Então era assim—guardara para si as armas mais poderosas.
“Vou contar com os senhores.” Qin Zhong disse aos que estavam ao seu lado; ambos assentiram. Do lado de fora, dois mechas antropomórficos surgiram.
O presidente do Senado enviara força suficiente para evitar imprevistos na purga do mercado negro.
Do contrário, não haveria necessidade de tal aparato para um mercado negro tão insignificante.
Mas, de fato, a situação fugira do controle.
Os dois entraram nos mechas.
No submundo, poucos tinham o privilégio de pilotar tais máquinas; ambos eram ases da Guarda da Cidade-Estado.
A missão de extermínio não admitia fracasso; era preciso alguém responsabilizar-se pelos distúrbios.
A destruição da fábrica Wallen e a rebelião no mercado negro enfureceram o Senado. Mesmo destituído o antigo presidente, todos os instigadores deveriam morrer, apenas assim a fúria dos “grandes senhores” seria apaziguada.
Essa era a verdadeira razão da limpeza.
Aqueles eram considerados meros bandidos!
Os mechas avançaram, suas lâminas irrompendo uma luz azul de poder aterrador.
“Afastem-se.”—ordenou Xu Mo a Ye Qingdie e Shadow. Aqueles dois mechas eram extremamente perigosos, muito mais avançados do que o seu.

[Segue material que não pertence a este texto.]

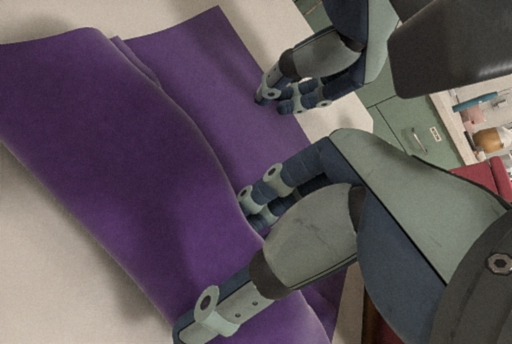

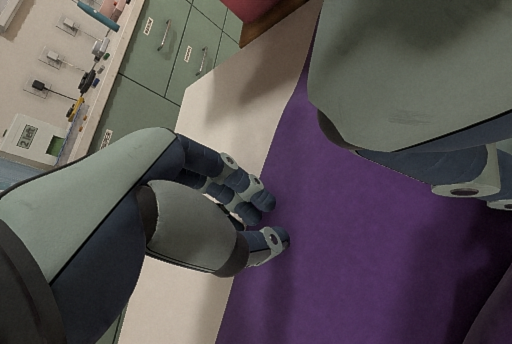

Eles se afastaram, e viram os mechas avançando sobre Xu Mo.
Xu Mo ergueu o mecha, sentindo uma opressão avassaladora.
Contudo, aqueles não eram mechas de fogo pesado, mas sim de combate corpo a corpo—havia uma chance.
Duas lâminas desceram ao mesmo tempo sobre o mecha de Xu Mo; ele bloqueou com a sua, mas o corpo colossal do mecha foi forçado a recuar.

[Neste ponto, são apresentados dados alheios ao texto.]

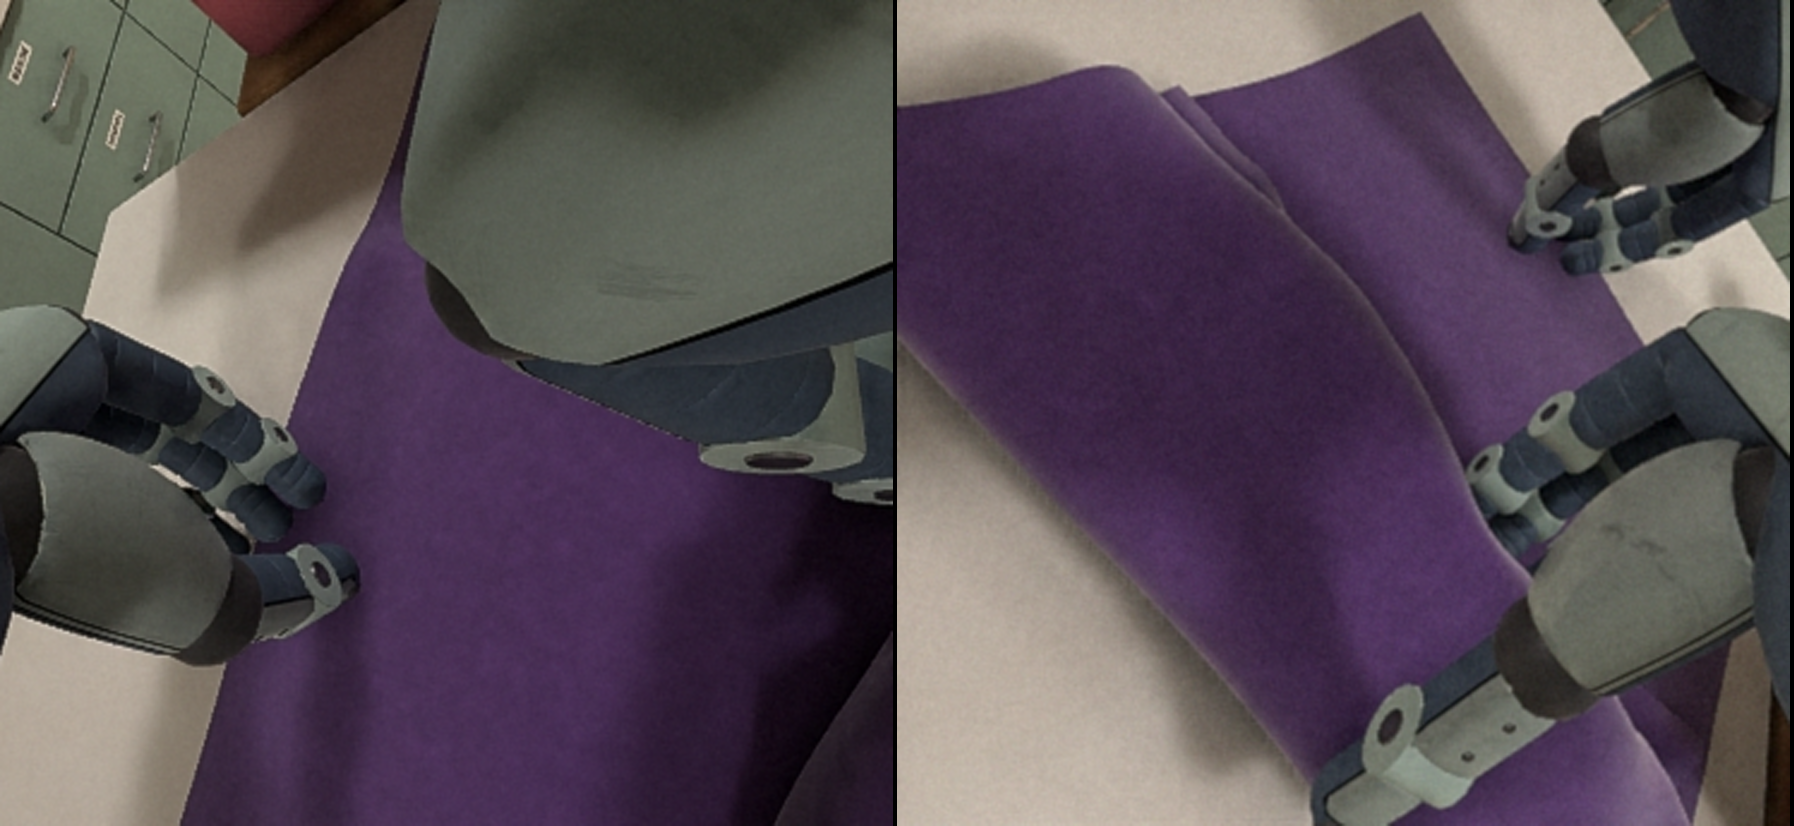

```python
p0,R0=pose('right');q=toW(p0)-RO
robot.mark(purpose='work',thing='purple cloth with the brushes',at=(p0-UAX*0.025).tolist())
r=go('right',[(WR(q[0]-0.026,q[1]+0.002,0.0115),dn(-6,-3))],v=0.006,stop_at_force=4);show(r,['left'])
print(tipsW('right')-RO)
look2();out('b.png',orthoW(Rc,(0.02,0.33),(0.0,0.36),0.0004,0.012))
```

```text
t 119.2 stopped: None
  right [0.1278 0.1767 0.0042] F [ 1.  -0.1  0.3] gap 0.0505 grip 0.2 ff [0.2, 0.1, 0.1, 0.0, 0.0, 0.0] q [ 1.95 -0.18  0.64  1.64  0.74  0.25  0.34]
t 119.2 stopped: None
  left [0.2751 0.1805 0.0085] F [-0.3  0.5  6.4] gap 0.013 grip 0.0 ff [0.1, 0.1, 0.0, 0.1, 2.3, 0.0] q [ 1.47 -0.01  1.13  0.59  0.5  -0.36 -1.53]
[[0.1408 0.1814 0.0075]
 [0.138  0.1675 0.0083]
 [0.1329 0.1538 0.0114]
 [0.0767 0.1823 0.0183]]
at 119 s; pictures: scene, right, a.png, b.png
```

Um dos mechas ergueu a perna para chutá-lo; Xu Mo esquivou-se, mas os adversários atacaram em conjunto, velocidade assombrosa—bloqueou uma lâmina, mas a outra riscou o peito de seu mecha, cujo casco foi cortado pela energia azul.
Ye Qingdie e seus companheiros, ao verem o perigo, alarmaram-se; nesse momento, várias figuras aproximaram-se—à frente, Qin Zhong, que reconheceu o grupo e surpreendeu-se ao vê-los com armaduras de combate.

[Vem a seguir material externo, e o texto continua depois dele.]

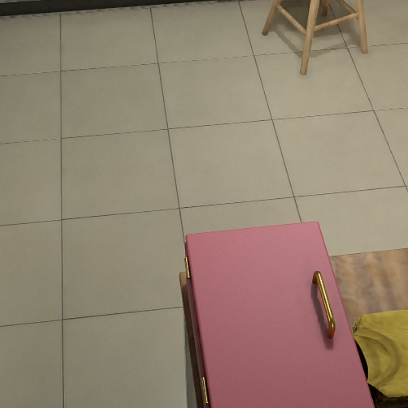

“Matem-nos!”—ordenou Qin Zhong, mantendo o fogo sobre a multidão, enquanto ele próprio avançava sobre Ye Qingdie.
Perguntava-se quem pilotava aquele mecha, mas não podia indagar—já não era mais Qin Zhong, tampouco o velho K, mas sim o guarda do presidente do Senado.
Ali perto, o médico avançava; homem de quarenta e poucos anos, usava óculos.
Ao contemplar o chão coberto de cadáveres e a terra encharcada de sangue, não se surpreendeu—no mercado negro, já vira de tudo—mas ainda sentia o desprezo dos poderosos pela vida.
Levantou o olhar; as correntes negras, como tentáculos, avançavam velozmente.
Um dos mechas que lutava contra Xu Mo forçou-o a recuar, e um dos pilotos investiu contra o médico.
As correntes negras, como pítons, varreram o ar; o mecha avançou implacável, a energia azul reluzia, a lâmina cortava, e as correntes eram seccionadas.
Mas outras correntes traspassaram o mecha, a lâmina abria caminho, irrefreável.
A ordem era clara: eliminar todos, sem exceção!